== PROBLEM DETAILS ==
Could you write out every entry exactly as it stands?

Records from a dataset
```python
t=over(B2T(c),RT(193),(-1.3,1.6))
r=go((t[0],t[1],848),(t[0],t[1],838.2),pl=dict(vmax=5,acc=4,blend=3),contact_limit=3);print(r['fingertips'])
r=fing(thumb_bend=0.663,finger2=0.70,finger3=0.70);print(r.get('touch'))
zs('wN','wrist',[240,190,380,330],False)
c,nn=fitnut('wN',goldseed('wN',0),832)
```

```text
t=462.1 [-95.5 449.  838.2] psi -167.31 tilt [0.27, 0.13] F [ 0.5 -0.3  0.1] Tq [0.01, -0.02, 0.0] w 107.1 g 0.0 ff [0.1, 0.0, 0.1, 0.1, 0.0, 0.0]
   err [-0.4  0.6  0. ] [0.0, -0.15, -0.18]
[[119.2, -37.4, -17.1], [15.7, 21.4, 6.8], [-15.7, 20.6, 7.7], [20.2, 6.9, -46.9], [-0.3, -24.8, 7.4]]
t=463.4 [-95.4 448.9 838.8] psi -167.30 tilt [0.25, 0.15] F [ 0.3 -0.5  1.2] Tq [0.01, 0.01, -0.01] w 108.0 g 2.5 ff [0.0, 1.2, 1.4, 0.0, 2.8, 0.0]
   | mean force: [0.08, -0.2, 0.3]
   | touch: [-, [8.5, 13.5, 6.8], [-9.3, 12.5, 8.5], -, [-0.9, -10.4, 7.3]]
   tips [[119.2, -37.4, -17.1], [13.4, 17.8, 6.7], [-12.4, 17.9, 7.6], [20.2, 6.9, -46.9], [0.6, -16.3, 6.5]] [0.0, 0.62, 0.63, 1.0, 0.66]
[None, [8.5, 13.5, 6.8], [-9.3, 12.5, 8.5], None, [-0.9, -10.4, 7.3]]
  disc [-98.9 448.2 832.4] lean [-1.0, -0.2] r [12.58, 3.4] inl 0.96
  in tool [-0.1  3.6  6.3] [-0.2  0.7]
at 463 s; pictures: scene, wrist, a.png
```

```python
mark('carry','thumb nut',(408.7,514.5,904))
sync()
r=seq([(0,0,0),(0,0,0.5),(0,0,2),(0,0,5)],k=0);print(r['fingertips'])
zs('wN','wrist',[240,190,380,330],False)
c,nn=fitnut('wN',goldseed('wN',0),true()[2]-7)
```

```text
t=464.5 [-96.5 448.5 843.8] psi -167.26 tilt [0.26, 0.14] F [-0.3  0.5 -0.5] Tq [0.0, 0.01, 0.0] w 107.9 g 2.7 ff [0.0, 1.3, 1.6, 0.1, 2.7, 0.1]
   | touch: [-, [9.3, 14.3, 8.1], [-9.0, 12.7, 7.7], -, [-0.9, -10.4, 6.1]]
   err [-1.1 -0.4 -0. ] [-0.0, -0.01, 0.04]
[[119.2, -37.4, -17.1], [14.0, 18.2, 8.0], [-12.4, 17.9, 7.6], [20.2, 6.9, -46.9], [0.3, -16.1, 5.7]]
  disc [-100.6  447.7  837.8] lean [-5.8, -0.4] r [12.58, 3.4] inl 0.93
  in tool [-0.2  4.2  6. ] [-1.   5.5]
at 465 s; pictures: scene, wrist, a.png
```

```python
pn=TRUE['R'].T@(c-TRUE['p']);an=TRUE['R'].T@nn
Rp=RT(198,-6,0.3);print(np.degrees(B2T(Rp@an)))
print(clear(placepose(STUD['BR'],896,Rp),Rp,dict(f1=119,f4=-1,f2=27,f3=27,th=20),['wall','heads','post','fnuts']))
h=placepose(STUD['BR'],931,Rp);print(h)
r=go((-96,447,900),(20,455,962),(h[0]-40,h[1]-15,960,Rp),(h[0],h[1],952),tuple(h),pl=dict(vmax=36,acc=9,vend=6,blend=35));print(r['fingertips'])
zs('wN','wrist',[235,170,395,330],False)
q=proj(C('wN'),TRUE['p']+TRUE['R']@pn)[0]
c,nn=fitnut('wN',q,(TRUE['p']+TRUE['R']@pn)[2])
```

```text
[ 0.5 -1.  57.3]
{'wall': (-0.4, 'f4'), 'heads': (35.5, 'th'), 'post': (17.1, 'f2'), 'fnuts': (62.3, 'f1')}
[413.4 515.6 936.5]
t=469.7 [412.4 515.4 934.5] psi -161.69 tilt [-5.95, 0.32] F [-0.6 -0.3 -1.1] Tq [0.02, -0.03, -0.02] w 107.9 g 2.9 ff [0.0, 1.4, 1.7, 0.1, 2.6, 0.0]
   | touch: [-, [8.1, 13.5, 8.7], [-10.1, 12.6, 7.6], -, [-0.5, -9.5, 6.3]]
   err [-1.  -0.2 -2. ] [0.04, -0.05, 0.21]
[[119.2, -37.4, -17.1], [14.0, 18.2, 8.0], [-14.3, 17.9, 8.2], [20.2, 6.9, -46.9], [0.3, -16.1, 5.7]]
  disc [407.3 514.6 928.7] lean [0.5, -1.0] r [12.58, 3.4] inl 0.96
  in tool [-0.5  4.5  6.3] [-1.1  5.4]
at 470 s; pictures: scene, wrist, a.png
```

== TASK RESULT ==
```python
t=over(B2T(c),RT(193),(-1.3,1.6))
r=go((t[0],t[1],848),(t[0],t[1],838.2),pl=dict(vmax=5,acc=4,blend=3),contact_limit=3);print(r['fingertips'])
r=fing(thumb_bend=0.663,finger2=0.70,finger3=0.70);print(r.get('touch'))
zs('wN','wrist',[240,190,380,330],False)
c,nn=fitnut('wN',goldseed('wN',0),832)
```

```text
t=462.1 [-95.5 449.  838.2] psi -167.31 tilt [0.27, 0.13] F [ 0.5 -0.3  0.1] Tq [0.01, -0.02, 0.0] w 107.1 g 0.0 ff [0.1, 0.0, 0.1, 0.1, 0.0, 0.0]
   err [-0.4  0.6  0. ] [0.0, -0.15, -0.18]
[[119.2, -37.4, -17.1], [15.7, 21.4, 6.8], [-15.7, 20.6, 7.7], [20.2, 6.9, -46.9], [-0.3, -24.8, 7.4]]
t=463.4 [-95.4 448.9 838.8] psi -167.30 tilt [0.25, 0.15] F [ 0.3 -0.5  1.2] Tq [0.01, 0.01, -0.01] w 108.0 g 2.5 ff [0.0, 1.2, 1.4, 0.0, 2.8, 0.0]
   | mean force: [0.08, -0.2, 0.3]
   | touch: [-, [8.5, 13.5, 6.8], [-9.3, 12.5, 8.5], -, [-0.9, -10.4, 7.3]]
   tips [[119.2, -37.4, -17.1], [13.4, 17.8, 6.7], [-12.4, 17.9, 7.6], [20.2, 6.9, -46.9], [0.6, -16.3, 6.5]] [0.0, 0.62, 0.63, 1.0, 0.66]
[None, [8.5, 13.5, 6.8], [-9.3, 12.5, 8.5], None, [-0.9, -10.4, 7.3]]
  disc [-98.9 448.2 832.4] lean [-1.0, -0.2] r [12.58, 3.4] inl 0.96
  in tool [-0.1  3.6  6.3] [-0.2  0.7]
at 463 s; pictures: scene, wrist, a.png
```

```python
mark('carry','thumb nut',(408.7,514.5,904))
sync()
r=seq([(0,0,0),(0,0,0.5),(0,0,2),(0,0,5)],k=0);print(r['fingertips'])
zs('wN','wrist',[240,190,380,330],False)
c,nn=fitnut('wN',goldseed('wN',0),true()[2]-7)
```

```text
t=464.5 [-96.5 448.5 843.8] psi -167.26 tilt [0.26, 0.14] F [-0.3  0.5 -0.5] Tq [0.0, 0.01, 0.0] w 107.9 g 2.7 ff [0.0, 1.3, 1.6, 0.1, 2.7, 0.1]
   | touch: [-, [9.3, 14.3, 8.1], [-9.0, 12.7, 7.7], -, [-0.9, -10.4, 6.1]]
   err [-1.1 -0.4 -0. ] [-0.0, -0.01, 0.04]
[[119.2, -37.4, -17.1], [14.0, 18.2, 8.0], [-12.4, 17.9, 7.6], [20.2, 6.9, -46.9], [0.3, -16.1, 5.7]]
  disc [-100.6  447.7  837.8] lean [-5.8, -0.4] r [12.58, 3.4] inl 0.93
  in tool [-0.2  4.2  6. ] [-1.   5.5]
at 465 s; pictures: scene, wrist, a.png
```

```python
pn=TRUE['R'].T@(c-TRUE['p']);an=TRUE['R'].T@nn
Rp=RT(198,-6,0.3);print(np.degrees(B2T(Rp@an)))
print(clear(placepose(STUD['BR'],896,Rp),Rp,dict(f1=119,f4=-1,f2=27,f3=27,th=20),['wall','heads','post','fnuts']))
h=placepose(STUD['BR'],931,Rp);print(h)
r=go((-96,447,900),(20,455,962),(h[0]-40,h[1]-15,960,Rp),(h[0],h[1],952),tuple(h),pl=dict(vmax=36,acc=9,vend=6,blend=35));print(r['fingertips'])
zs('wN','wrist',[235,170,395,330],False)
q=proj(C('wN'),TRUE['p']+TRUE['R']@pn)[0]
c,nn=fitnut('wN',q,(TRUE['p']+TRUE['R']@pn)[2])
```

```text
[ 0.5 -1.  57.3]
{'wall': (-0.4, 'f4'), 'heads': (35.5, 'th'), 'post': (17.1, 'f2'), 'fnuts': (62.3, 'f1')}
[413.4 515.6 936.5]
t=469.7 [412.4 515.4 934.5] psi -161.69 tilt [-5.95, 0.32] F [-0.6 -0.3 -1.1] Tq [0.02, -0.03, -0.02] w 107.9 g 2.9 ff [0.0, 1.4, 1.7, 0.1, 2.6, 0.0]
   | touch: [-, [8.1, 13.5, 8.7], [-10.1, 12.6, 7.6], -, [-0.5, -9.5, 6.3]]
   err [-1.  -0.2 -2. ] [0.04, -0.05, 0.21]
[[119.2, -37.4, -17.1], [14.0, 18.2, 8.0], [-14.3, 17.9, 8.2], [20.2, 6.9, -46.9], [0.3, -16.1, 5.7]]
  disc [407.3 514.6 928.7] lean [0.5, -1.0] r [12.58, 3.4] inl 0.96
  in tool [-0.5  4.5  6.3] [-1.1  5.4]
at 470 s; pictures: scene, wrist, a.png
```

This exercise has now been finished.